Over the years I have struggled
with understanding the relationship between the pastor and the congregation. What
exactly does it mean? Why does the Lord want it to function in this strange way,
if indeed he does? I can get my head around the idea that it creates an inescapable
relationship (inescapable unless either the minister is driven out or the
laypeople leave) and that training in relationship is at the heart of
the spiritual life, but why have one person set aside to take this role? You
can drag in the traditional Catholic explanation, that ordained people exist to
provide the sacraments, but that’s an unsatisfactorily circular argument.
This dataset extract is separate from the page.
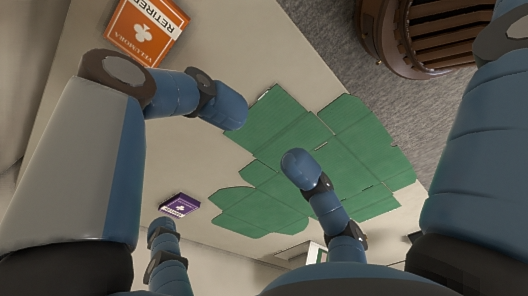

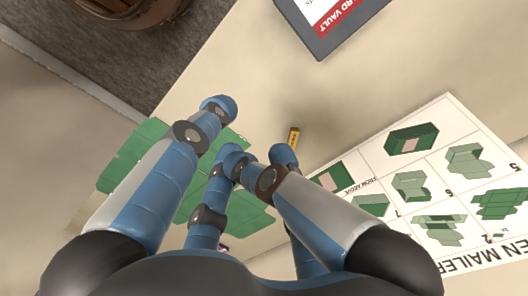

As I was contemplating finishing the sermon with that brutal statement about fire and hammers and blood I imagined myself saying to Giselle the lay reader, ‘Of course you can’t say that’. My feeling would be that it wouldn’t be right for Il Rettore or Marion, when she was with us, or Ted the public school teacher who preaches occasionally, to say it either. I think this is because it is risky. Not only is the expression slightly extreme, but it’s also very directive in a way I rarely am. This is partly what an ordained person sent to a Christian community to speak with the authority of the One Holy Catholic and Apostolic Church is for in a way a layperson (even an authorised one), a retired priest or a curate is not. That status both protects the minister in that they are commissioned to say such things, and also raises the stakes when they do: they’re still going to be there next week (probably), and the congregation’s relationship with them is ongoing and not easy to escape, as we’ve said. The possibility of a strong and directive statement grating like grit in an oyster is part of the point, it seems to me.